How to Safely Remove Your Disk
Different platforms have different ways to eject a disk safely.
You can safely eject a disk using either of the following methods:
- In the notification area (next to your clock), there is an icon that looks like a USB plug. Click this icon to get a list of drives connected to the computer, then click the drive you want to eject. Note that the icon might be hidden in the “overflow area”–the little up-arrow icon in the notification area.
- In File Explorer, right-click on a drive, then click “Eject.”
You can safely eject a disk using any of the following methods:
- In Finder, drag a volume to the trash can.
- In the left pane of Finder, click the eject symbol next to a disk.
- Right-click on the drive’s icon on the Desktop and select “Eject (volume name)” from the popup menu.
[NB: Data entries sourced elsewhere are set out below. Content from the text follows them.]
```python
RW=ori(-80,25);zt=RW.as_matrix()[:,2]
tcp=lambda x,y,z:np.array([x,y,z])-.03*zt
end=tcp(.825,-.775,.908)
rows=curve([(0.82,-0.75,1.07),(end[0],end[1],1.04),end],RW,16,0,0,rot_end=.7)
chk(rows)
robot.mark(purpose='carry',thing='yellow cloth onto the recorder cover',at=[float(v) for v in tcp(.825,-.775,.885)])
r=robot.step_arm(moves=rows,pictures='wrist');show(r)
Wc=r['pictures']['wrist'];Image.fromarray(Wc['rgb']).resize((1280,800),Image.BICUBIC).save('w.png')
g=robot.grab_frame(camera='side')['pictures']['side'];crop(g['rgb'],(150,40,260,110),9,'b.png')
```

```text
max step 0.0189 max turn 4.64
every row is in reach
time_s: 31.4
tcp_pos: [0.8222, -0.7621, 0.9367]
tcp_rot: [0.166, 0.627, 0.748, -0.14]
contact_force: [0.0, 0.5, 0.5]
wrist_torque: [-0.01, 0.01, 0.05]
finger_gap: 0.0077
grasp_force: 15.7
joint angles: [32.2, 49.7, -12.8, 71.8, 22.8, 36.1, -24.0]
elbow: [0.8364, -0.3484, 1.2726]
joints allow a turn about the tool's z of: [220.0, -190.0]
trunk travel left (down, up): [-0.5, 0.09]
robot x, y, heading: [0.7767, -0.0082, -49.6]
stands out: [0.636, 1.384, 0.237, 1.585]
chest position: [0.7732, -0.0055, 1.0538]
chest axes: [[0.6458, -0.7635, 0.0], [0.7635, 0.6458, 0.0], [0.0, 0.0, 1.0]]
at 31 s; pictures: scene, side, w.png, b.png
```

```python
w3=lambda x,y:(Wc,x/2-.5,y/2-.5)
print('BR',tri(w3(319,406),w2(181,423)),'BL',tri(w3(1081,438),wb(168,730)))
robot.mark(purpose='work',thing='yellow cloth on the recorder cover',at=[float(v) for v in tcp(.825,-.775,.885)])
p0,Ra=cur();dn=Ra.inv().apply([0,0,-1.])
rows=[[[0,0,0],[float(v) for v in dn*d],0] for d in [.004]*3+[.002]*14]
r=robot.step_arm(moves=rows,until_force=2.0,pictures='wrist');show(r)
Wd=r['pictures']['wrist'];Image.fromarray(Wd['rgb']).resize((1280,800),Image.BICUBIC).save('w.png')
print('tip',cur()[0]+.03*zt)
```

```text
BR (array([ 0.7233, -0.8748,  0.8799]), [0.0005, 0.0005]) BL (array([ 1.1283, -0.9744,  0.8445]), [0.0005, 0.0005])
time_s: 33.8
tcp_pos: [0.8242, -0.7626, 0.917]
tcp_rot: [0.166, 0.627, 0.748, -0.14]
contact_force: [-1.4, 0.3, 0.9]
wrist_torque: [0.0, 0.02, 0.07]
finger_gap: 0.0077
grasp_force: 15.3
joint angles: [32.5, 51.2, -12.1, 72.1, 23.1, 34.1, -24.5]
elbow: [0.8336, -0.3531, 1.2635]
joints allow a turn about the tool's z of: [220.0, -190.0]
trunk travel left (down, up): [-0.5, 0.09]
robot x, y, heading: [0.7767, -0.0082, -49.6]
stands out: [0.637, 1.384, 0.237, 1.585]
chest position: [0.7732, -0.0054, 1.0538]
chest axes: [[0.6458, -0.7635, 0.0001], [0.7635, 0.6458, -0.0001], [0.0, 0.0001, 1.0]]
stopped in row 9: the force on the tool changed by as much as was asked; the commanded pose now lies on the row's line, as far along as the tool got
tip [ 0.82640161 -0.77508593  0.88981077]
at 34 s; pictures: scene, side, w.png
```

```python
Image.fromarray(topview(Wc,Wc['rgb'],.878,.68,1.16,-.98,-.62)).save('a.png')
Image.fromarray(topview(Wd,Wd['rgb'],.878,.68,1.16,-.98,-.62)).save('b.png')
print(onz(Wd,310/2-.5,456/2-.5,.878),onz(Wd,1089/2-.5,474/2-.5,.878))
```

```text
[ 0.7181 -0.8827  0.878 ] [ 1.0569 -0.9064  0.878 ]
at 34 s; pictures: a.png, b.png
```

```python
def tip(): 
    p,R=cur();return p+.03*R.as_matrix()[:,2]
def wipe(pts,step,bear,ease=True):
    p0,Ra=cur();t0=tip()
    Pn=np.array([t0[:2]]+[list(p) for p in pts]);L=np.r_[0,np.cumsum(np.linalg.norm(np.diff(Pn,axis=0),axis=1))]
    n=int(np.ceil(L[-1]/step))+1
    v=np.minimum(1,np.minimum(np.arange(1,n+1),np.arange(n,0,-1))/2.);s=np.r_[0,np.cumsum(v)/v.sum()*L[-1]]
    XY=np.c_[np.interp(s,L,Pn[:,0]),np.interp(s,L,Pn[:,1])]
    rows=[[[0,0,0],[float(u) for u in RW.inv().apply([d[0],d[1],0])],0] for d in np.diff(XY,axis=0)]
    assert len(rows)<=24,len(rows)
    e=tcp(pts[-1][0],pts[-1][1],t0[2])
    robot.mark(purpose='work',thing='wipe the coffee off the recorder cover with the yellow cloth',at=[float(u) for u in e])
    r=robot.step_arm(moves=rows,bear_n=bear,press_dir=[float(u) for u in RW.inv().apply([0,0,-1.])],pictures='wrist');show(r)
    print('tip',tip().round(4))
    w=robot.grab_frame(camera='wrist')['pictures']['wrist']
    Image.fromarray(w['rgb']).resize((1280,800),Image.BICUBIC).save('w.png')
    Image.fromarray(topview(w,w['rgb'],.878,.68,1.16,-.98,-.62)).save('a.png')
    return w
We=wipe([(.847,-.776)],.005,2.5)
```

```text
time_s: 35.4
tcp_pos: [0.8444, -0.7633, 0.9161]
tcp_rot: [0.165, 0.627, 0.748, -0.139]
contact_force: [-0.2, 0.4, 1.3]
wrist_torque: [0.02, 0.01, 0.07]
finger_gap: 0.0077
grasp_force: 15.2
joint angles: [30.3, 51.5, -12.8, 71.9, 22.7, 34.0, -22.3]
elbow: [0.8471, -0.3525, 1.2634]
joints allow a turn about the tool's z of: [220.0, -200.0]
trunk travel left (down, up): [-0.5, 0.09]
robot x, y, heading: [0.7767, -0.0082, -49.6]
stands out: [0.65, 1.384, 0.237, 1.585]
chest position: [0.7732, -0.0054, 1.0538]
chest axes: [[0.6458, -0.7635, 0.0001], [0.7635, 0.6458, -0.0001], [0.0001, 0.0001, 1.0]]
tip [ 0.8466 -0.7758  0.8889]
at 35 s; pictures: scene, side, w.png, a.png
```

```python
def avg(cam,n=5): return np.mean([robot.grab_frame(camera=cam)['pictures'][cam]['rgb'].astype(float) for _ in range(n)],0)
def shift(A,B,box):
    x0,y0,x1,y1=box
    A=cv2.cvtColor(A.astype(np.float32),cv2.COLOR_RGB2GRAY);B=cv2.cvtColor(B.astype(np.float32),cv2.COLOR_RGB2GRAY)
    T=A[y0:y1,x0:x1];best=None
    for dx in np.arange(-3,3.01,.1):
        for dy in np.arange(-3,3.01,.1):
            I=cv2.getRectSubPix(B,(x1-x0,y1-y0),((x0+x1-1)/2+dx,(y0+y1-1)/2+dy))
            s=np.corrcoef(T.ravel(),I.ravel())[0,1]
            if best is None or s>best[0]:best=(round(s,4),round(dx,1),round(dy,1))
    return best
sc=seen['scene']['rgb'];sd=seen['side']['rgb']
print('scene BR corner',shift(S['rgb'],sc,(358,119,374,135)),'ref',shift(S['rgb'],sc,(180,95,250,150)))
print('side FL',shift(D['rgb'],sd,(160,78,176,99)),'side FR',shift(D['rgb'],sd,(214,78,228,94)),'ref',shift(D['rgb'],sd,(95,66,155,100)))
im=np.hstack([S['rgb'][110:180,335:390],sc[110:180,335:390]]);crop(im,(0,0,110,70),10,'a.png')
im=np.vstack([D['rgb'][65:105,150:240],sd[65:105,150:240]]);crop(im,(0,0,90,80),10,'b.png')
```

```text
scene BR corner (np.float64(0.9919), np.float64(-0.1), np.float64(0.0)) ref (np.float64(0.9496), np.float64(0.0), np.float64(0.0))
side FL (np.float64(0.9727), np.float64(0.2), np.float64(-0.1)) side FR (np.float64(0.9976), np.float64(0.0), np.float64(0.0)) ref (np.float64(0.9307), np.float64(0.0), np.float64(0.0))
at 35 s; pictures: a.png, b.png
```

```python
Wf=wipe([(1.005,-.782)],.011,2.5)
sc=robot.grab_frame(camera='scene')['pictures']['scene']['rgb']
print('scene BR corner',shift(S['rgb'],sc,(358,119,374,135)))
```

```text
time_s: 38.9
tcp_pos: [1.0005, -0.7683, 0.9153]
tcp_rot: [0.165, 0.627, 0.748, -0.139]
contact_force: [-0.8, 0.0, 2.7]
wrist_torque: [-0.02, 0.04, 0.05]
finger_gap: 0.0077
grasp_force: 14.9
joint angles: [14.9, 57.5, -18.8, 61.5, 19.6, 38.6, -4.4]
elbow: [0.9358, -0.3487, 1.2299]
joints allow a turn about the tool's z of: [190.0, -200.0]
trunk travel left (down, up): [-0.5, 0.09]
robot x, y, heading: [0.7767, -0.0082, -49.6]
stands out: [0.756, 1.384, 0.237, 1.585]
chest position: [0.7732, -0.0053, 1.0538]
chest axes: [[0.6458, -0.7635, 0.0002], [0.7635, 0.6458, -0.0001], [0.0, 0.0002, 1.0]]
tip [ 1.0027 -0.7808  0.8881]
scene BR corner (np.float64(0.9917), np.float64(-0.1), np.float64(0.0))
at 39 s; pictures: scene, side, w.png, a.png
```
There are also a few utilities available that will safely eject multiple disks in one click—handy if you’re packing up your laptop. And if you’re using an OWC dock, OWC Dock Ejector will safely eject all disks connected through the dock.
Disk in Use
Sometimes when trying to eject your disk, you will receive an error telling you the “disk is in use.” This means that some app (or the OS itself) is still using the disk. If you know which application it is, you can simply close that app and try again. If you can’t tell which one is using the disk, some 3rd-party apps (such as Unlocker for Windows) can help locate it.
“Quick Removal” OS Settings
Finally, some operating systems have settings that allow you to disable write-caching (resulting in a slower disk) so you can seemingly skip “safe removal.” While this makes your drive somewhat safer, it doesn’t tell you if an app is still using it. Unplugging might still cause data to be lost.
In the end, it’s always best to safely eject your drive. It only takes a moment and helps keep your data safe.